Sin embargo, analistas dijeron que la precaria posición fiscal de España seguirá siendo una preocupación y la prueba más importante vendrá con una subasta de deuda española a 10 años el jueves, que podría volver a poner el euro bajo presión.
Los rendimientos de los bonos gubernamentales españoles a 10 años cayeron nuevamente bajo el 6 por ciento, tras trepar el lunes por los temores sobre su déficit y una débil economía que podría obligarlo a buscar ayuda internacional. Analistas dijeron que estas preocupaciones limitarían el avance del euro.
"No deberíamos interpretar mucho de la subasta de notas de España o del dato ZEW, el sondeo Ifo alemán (del viernes) y la subasta española a 10 años serán más importantes", dijo Gavin Friend, estratega cambiario de nabCapital.
"La meta del euro es 1,32/1,3225 dólares pero no lo veo muy por encima de ese nivel", agregó.
Friend sostuvo también que el euro enfrentará más pruebas con la reunión del G-20 y el FMI a fines de esta semana, y la primera ronda de la elección presidencial francesa el 22 de abril.
El euro operaba sin cambios en el día en 1,3135 dólares, luego de haber sobrepasado el techo del lunes y tocar los 1,3173 dólares, con operadores diciendo que las órdenes de compra para detener pérdidas fueron desatadas por sobre los 1,3150-60 dólares. Operadores dijeron que un banco estadounidense e inversionistas suizos compraron euros.

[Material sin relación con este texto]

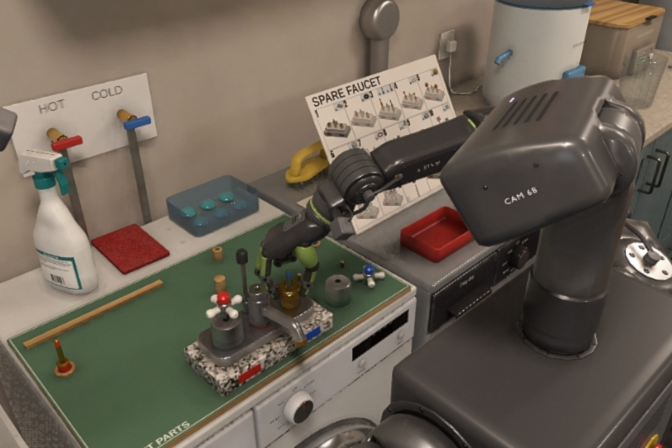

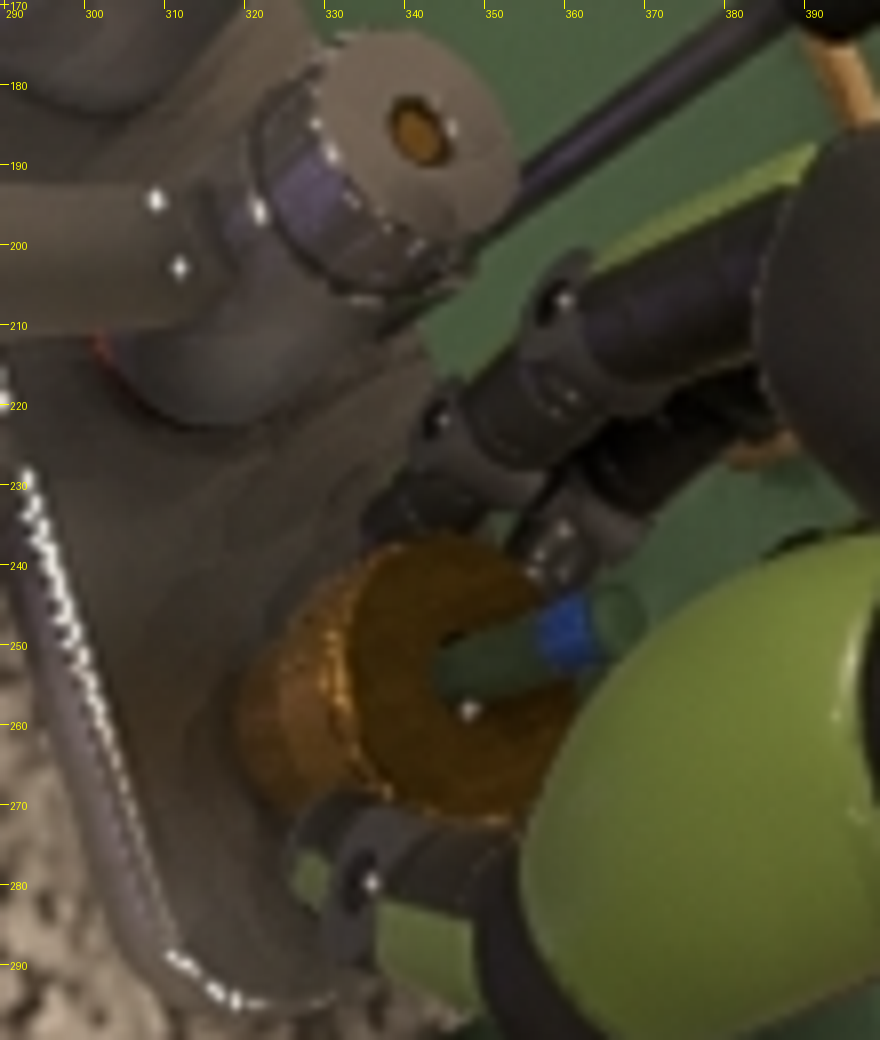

La divisa común tocó un mínimo de 1,2995 dólares el lunes, antes de un repunte, mientras los inversionistas que previamente iniciaron apuestas bajistas revertían sus posiciones.
Analistas dijeron que el repunte por sobre los 1,30 dólares sugería que ese nivel era un apoyo importante que podría ser difícil de romper. Una vez en ese piso, operadores podrían enfocarse en un movimiento al mínimo de enero de 1,2624 dólares.
Inversionistas se vieron aliviados luego de que España pudiera vender 3.200 millones de euros en notas a 12 y 18 meses, pese a rendimientos mucho más altos en comparación con un mes atrás.
El euro subía un 0,3 por ciento hasta los 106,0 yenes , recuperándose de un piso de 104,63 yenes del lunes, un nivel no visto desde mediados de febrero.
El dólar, en tanto, subía un 0,3 por ciento contra el yen, considerado una moneda de refugio, a 80,64 yenes, por sobre un mínimo de siete semanas de 80,29 yenes registrado el lunes.